Vertically aligned double wall carbon nanotube arrays adsorbent for pure and mixture adsorption of H2S, ethylbenzene and carbon monoxide, grand canonical Monte Carlo simulation

In this study, pure and ternary adsorption of hydrogen sulfide (H2S), ethylbenzene (EB), and carbon monoxide (CO) on different arrays of zigzag double wall carbon nanotube was investigated using grand canonical Monte Carlo simulations. The internal diameters of nanotube were fixed at 2r = 50.17 Å while nanotube wall distances were different values from d = 0 Å to d = 150 Å. Pure simulation results indicated that adsorption quantity of H2S and EB in low pressure ranges of P = 1.9 bar to P = 3.1 bar was at least 100% more than CO adsorption quantities. At high pressure ranges of P = 23.1 bar to P = 38.2 bar H2S adsorption was greater than EB and CO by about 200 molecules per unit cell (UC) at low nanotube distances.

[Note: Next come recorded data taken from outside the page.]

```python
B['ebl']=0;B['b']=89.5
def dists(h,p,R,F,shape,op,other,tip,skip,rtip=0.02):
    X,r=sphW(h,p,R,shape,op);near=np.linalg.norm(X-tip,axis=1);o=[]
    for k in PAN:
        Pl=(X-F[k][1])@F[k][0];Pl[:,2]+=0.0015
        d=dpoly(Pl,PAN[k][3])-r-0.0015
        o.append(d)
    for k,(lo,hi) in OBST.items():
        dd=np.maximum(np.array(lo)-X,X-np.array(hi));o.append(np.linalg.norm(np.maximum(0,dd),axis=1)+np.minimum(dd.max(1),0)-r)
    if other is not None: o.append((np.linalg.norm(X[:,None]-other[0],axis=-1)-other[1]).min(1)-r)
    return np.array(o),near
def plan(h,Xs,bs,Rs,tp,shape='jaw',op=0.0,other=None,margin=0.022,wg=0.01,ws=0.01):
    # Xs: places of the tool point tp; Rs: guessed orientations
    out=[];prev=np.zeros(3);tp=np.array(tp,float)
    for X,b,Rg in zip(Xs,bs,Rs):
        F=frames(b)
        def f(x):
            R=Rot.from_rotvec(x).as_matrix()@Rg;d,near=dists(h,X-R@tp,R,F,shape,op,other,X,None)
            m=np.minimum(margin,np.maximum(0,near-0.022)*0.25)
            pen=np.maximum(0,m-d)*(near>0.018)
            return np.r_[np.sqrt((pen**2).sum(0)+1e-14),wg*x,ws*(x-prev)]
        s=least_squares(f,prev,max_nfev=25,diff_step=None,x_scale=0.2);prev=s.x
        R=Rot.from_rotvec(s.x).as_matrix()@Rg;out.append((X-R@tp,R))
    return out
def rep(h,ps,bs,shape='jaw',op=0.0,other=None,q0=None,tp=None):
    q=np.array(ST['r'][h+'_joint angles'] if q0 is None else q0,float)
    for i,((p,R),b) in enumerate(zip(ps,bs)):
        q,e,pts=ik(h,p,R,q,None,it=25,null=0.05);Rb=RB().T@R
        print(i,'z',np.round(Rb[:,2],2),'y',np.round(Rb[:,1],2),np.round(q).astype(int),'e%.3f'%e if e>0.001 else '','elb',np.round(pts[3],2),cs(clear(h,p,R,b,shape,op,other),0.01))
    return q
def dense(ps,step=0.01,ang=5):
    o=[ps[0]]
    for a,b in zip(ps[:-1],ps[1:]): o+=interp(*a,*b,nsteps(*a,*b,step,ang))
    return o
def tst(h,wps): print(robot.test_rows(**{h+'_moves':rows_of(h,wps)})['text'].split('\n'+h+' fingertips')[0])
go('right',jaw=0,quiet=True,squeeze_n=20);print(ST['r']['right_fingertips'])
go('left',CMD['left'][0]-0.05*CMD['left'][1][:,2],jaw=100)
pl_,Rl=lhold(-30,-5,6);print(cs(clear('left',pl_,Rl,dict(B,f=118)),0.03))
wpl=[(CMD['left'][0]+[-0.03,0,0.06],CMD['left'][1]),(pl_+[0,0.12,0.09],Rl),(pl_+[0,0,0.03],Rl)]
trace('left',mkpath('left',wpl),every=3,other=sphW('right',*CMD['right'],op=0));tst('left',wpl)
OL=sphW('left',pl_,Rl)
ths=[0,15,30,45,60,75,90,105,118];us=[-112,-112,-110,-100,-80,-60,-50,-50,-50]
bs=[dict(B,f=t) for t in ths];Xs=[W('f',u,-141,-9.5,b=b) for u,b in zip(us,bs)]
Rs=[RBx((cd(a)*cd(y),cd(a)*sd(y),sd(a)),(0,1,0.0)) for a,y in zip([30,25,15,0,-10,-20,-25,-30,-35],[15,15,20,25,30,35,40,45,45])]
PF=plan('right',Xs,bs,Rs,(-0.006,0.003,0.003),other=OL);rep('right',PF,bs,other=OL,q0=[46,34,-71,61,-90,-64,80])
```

This was related to smaller kinetic diameter and greater dipole moment of H2S compared to EB and CO. At higher nanotube distance the effect of size however disappears and all three gases approach to adsorption quantity of about 800 molecules/UC. Graphical representation of adsorption areas showed that H2S and CO form multilayer adsorption around nanotube inner and outer walls while EB fill the whole space uniformly without any congestion around the walls. Ternary adsorption results EB/CO and H2S/CO selectivity are greater than EB/H2S selectivity. In addition, at smaller nanotube distances H2S/CO selectivity is generally higher than EB/CO selectivity, which at higher nanotube distance the order becomes revers suggesting that size dependent effects on adsorption vanishes. Isosteric heat of adsorption shows that the order of EB > H2S > CO suggesting that ethylbenzene interaction with nanotube arrays was strongest. Although H2S has a greater dipole moment and smaller molecular dimension, EB adsorption at higher nanotube distance is greater than H2S by at least 50% probably because EB is less volatile. [Display omitted] •H2S and CO form multi-layer around the nanotube walls, while ethylbenzene adsorbs uniformly.•Greater Isosteric heat of adsorption of ethylbenzene showed strong interactions with the nanotubes.•At lower nanotube distances the H2S adsorption is higher than ethylbenzene because ethylbenzene more steric hindrances.•Higher adsorption of ethylbenzene than H2S at higher distance suggested the effect of ethylbenzene less volatility.•Similarity of ethylbenzene to nanotube is responsible for its higher adsorption at higher nanotube distances.